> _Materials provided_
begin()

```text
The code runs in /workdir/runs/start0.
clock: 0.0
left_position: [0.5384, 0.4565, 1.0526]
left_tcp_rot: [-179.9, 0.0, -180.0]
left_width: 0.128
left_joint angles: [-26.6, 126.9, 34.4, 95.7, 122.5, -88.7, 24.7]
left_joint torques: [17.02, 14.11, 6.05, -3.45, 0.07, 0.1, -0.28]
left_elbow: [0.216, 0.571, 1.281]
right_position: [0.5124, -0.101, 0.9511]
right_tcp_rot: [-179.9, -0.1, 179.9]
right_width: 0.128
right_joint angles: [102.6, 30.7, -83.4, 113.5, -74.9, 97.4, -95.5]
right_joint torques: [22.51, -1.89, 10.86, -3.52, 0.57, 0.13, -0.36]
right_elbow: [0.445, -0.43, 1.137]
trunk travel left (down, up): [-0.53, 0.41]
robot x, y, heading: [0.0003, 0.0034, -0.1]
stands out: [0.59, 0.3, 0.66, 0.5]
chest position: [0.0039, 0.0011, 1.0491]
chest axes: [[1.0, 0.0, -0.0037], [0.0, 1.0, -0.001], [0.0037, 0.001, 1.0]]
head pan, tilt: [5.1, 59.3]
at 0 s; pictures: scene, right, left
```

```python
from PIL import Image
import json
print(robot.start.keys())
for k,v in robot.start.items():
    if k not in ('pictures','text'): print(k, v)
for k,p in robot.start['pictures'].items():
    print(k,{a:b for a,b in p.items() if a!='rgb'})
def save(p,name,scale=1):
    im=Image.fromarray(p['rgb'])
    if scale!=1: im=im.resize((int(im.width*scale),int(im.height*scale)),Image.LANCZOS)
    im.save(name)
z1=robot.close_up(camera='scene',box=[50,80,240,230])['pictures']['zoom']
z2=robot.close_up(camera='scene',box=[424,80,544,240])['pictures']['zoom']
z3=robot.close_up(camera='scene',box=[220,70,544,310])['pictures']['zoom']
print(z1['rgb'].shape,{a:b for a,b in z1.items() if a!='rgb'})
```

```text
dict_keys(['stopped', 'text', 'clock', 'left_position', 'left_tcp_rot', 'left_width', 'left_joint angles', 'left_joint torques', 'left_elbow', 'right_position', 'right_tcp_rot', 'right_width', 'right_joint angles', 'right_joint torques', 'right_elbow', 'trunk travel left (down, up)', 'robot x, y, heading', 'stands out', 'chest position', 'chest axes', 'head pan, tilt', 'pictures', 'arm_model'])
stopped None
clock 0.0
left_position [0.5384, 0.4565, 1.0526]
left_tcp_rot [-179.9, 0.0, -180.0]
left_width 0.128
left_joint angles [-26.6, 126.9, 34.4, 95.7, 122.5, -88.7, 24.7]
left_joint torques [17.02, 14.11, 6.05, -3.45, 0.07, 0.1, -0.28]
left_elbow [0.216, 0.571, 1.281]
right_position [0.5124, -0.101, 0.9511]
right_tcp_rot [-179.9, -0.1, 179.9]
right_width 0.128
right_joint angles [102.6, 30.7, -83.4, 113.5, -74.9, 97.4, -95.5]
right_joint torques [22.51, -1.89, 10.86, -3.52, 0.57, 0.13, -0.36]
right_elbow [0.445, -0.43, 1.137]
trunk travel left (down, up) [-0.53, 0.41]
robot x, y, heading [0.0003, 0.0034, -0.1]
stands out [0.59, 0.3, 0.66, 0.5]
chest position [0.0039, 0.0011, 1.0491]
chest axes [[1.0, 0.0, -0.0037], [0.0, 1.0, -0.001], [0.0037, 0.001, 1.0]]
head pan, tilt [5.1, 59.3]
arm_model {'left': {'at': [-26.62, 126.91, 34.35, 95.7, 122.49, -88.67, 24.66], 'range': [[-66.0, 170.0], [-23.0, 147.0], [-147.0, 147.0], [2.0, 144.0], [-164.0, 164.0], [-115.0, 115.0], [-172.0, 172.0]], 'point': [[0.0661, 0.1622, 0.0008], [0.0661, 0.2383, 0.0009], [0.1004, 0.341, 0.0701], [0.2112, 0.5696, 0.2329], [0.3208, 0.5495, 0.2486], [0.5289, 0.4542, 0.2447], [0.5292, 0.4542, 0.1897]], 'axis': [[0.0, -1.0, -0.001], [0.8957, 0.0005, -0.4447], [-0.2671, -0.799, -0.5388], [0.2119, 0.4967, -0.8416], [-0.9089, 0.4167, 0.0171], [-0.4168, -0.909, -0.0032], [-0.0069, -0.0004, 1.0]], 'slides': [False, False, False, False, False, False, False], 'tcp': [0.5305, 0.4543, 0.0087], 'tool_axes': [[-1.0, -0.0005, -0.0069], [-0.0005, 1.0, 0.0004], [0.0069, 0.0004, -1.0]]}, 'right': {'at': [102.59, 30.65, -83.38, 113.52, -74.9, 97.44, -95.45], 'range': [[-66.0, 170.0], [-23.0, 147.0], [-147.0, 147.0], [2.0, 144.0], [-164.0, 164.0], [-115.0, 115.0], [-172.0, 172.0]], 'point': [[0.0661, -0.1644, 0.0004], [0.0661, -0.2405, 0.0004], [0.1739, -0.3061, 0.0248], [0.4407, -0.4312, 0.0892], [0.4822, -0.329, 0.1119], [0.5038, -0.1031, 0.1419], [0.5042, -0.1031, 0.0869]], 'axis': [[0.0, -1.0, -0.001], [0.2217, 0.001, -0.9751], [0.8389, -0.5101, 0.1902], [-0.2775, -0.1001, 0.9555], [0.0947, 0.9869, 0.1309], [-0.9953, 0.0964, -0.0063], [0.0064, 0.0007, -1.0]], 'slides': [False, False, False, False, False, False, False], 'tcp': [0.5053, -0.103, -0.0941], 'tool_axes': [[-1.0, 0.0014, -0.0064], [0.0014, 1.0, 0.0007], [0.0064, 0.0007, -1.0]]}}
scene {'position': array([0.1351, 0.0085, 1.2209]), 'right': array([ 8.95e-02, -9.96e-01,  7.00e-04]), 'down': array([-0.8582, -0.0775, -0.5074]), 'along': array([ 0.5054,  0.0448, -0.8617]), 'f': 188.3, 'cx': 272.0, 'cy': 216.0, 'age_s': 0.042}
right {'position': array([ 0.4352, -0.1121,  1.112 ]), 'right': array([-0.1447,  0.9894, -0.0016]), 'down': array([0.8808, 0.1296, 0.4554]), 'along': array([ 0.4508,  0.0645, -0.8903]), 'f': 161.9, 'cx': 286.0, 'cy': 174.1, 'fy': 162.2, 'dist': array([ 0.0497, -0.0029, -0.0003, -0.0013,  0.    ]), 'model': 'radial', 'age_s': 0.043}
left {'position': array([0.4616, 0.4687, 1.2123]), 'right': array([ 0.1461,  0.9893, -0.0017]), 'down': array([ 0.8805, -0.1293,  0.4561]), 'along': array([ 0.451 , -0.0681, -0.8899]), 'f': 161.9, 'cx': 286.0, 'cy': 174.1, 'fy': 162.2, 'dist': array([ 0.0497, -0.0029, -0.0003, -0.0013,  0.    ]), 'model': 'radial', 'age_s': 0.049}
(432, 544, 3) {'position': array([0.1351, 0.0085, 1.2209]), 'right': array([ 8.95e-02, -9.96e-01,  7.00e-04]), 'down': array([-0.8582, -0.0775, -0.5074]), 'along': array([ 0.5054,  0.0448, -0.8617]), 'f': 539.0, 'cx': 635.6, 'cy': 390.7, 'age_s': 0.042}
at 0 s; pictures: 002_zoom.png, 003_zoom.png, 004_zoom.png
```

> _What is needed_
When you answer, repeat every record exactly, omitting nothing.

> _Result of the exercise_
begin()

```text
The code runs in /workdir/runs/start0.
clock: 0.0
left_position: [0.5384, 0.4565, 1.0526]
left_tcp_rot: [-179.9, 0.0, -180.0]
left_width: 0.128
left_joint angles: [-26.6, 126.9, 34.4, 95.7, 122.5, -88.7, 24.7]
left_joint torques: [17.02, 14.11, 6.05, -3.45, 0.07, 0.1, -0.28]
left_elbow: [0.216, 0.571, 1.281]
right_position: [0.5124, -0.101, 0.9511]
right_tcp_rot: [-179.9, -0.1, 179.9]
right_width: 0.128
right_joint angles: [102.6, 30.7, -83.4, 113.5, -74.9, 97.4, -95.5]
right_joint torques: [22.51, -1.89, 10.86, -3.52, 0.57, 0.13, -0.36]
right_elbow: [0.445, -0.43, 1.137]
trunk travel left (down, up): [-0.53, 0.41]
robot x, y, heading: [0.0003, 0.0034, -0.1]
stands out: [0.59, 0.3, 0.66, 0.5]
chest position: [0.0039, 0.0011, 1.0491]
chest axes: [[1.0, 0.0, -0.0037], [0.0, 1.0, -0.001], [0.0037, 0.001, 1.0]]
head pan, tilt: [5.1, 59.3]
at 0 s; pictures: scene, right, left
```

```python
from PIL import Image
import json
print(robot.start.keys())
for k,v in robot.start.items():
    if k not in ('pictures','text'): print(k, v)
for k,p in robot.start['pictures'].items():
    print(k,{a:b for a,b in p.items() if a!='rgb'})
def save(p,name,scale=1):
    im=Image.fromarray(p['rgb'])
    if scale!=1: im=im.resize((int(im.width*scale),int(im.height*scale)),Image.LANCZOS)
    im.save(name)
z1=robot.close_up(camera='scene',box=[50,80,240,230])['pictures']['zoom']
z2=robot.close_up(camera='scene',box=[424,80,544,240])['pictures']['zoom']
z3=robot.close_up(camera='scene',box=[220,70,544,310])['pictures']['zoom']
print(z1['rgb'].shape,{a:b for a,b in z1.items() if a!='rgb'})
```

```text
dict_keys(['stopped', 'text', 'clock', 'left_position', 'left_tcp_rot', 'left_width', 'left_joint angles', 'left_joint torques', 'left_elbow', 'right_position', 'right_tcp_rot', 'right_width', 'right_joint angles', 'right_joint torques', 'right_elbow', 'trunk travel left (down, up)', 'robot x, y, heading', 'stands out', 'chest position', 'chest axes', 'head pan, tilt', 'pictures', 'arm_model'])
stopped None
clock 0.0
left_position [0.5384, 0.4565, 1.0526]
left_tcp_rot [-179.9, 0.0, -180.0]
left_width 0.128
left_joint angles [-26.6, 126.9, 34.4, 95.7, 122.5, -88.7, 24.7]
left_joint torques [17.02, 14.11, 6.05, -3.45, 0.07, 0.1, -0.28]
left_elbow [0.216, 0.571, 1.281]
right_position [0.5124, -0.101, 0.9511]
right_tcp_rot [-179.9, -0.1, 179.9]
right_width 0.128
right_joint angles [102.6, 30.7, -83.4, 113.5, -74.9, 97.4, -95.5]
right_joint torques [22.51, -1.89, 10.86, -3.52, 0.57, 0.13, -0.36]
right_elbow [0.445, -0.43, 1.137]
trunk travel left (down, up) [-0.53, 0.41]
robot x, y, heading [0.0003, 0.0034, -0.1]
stands out [0.59, 0.3, 0.66, 0.5]
chest position [0.0039, 0.0011, 1.0491]
chest axes [[1.0, 0.0, -0.0037], [0.0, 1.0, -0.001], [0.0037, 0.001, 1.0]]
head pan, tilt [5.1, 59.3]
arm_model {'left': {'at': [-26.62, 126.91, 34.35, 95.7, 122.49, -88.67, 24.66], 'range': [[-66.0, 170.0], [-23.0, 147.0], [-147.0, 147.0], [2.0, 144.0], [-164.0, 164.0], [-115.0, 115.0], [-172.0, 172.0]], 'point': [[0.0661, 0.1622, 0.0008], [0.0661, 0.2383, 0.0009], [0.1004, 0.341, 0.0701], [0.2112, 0.5696, 0.2329], [0.3208, 0.5495, 0.2486], [0.5289, 0.4542, 0.2447], [0.5292, 0.4542, 0.1897]], 'axis': [[0.0, -1.0, -0.001], [0.8957, 0.0005, -0.4447], [-0.2671, -0.799, -0.5388], [0.2119, 0.4967, -0.8416], [-0.9089, 0.4167, 0.0171], [-0.4168, -0.909, -0.0032], [-0.0069, -0.0004, 1.0]], 'slides': [False, False, False, False, False, False, False], 'tcp': [0.5305, 0.4543, 0.0087], 'tool_axes': [[-1.0, -0.0005, -0.0069], [-0.0005, 1.0, 0.0004], [0.0069, 0.0004, -1.0]]}, 'right': {'at': [102.59, 30.65, -83.38, 113.52, -74.9, 97.44, -95.45], 'range': [[-66.0, 170.0], [-23.0, 147.0], [-147.0, 147.0], [2.0, 144.0], [-164.0, 164.0], [-115.0, 115.0], [-172.0, 172.0]], 'point': [[0.0661, -0.1644, 0.0004], [0.0661, -0.2405, 0.0004], [0.1739, -0.3061, 0.0248], [0.4407, -0.4312, 0.0892], [0.4822, -0.329, 0.1119], [0.5038, -0.1031, 0.1419], [0.5042, -0.1031, 0.0869]], 'axis': [[0.0, -1.0, -0.001], [0.2217, 0.001, -0.9751], [0.8389, -0.5101, 0.1902], [-0.2775, -0.1001, 0.9555], [0.0947, 0.9869, 0.1309], [-0.9953, 0.0964, -0.0063], [0.0064, 0.0007, -1.0]], 'slides': [False, False, False, False, False, False, False], 'tcp': [0.5053, -0.103, -0.0941], 'tool_axes': [[-1.0, 0.0014, -0.0064], [0.0014, 1.0, 0.0007], [0.0064, 0.0007, -1.0]]}}
scene {'position': array([0.1351, 0.0085, 1.2209]), 'right': array([ 8.95e-02, -9.96e-01,  7.00e-04]), 'down': array([-0.8582, -0.0775, -0.5074]), 'along': array([ 0.5054,  0.0448, -0.8617]), 'f': 188.3, 'cx': 272.0, 'cy': 216.0, 'age_s': 0.042}
right {'position': array([ 0.4352, -0.1121,  1.112 ]), 'right': array([-0.1447,  0.9894, -0.0016]), 'down': array([0.8808, 0.1296, 0.4554]), 'along': array([ 0.4508,  0.0645, -0.8903]), 'f': 161.9, 'cx': 286.0, 'cy': 174.1, 'fy': 162.2, 'dist': array([ 0.0497, -0.0029, -0.0003, -0.0013,  0.    ]), 'model': 'radial', 'age_s': 0.043}
left {'position': array([0.4616, 0.4687, 1.2123]), 'right': array([ 0.1461,  0.9893, -0.0017]), 'down': array([ 0.8805, -0.1293,  0.4561]), 'along': array([ 0.451 , -0.0681, -0.8899]), 'f': 161.9, 'cx': 286.0, 'cy': 174.1, 'fy': 162.2, 'dist': array([ 0.0497, -0.0029, -0.0003, -0.0013,  0.    ]), 'model': 'radial', 'age_s': 0.049}
(432, 544, 3) {'position': array([0.1351, 0.0085, 1.2209]), 'right': array([ 8.95e-02, -9.96e-01,  7.00e-04]), 'down': array([-0.8582, -0.0775, -0.5074]), 'along': array([ 0.5054,  0.0448, -0.8617]), 'f': 539.0, 'cx': 635.6, 'cy': 390.7, 'age_s': 0.042}
at 0 s; pictures: 002_zoom.png, 003_zoom.png, 004_zoom.png
```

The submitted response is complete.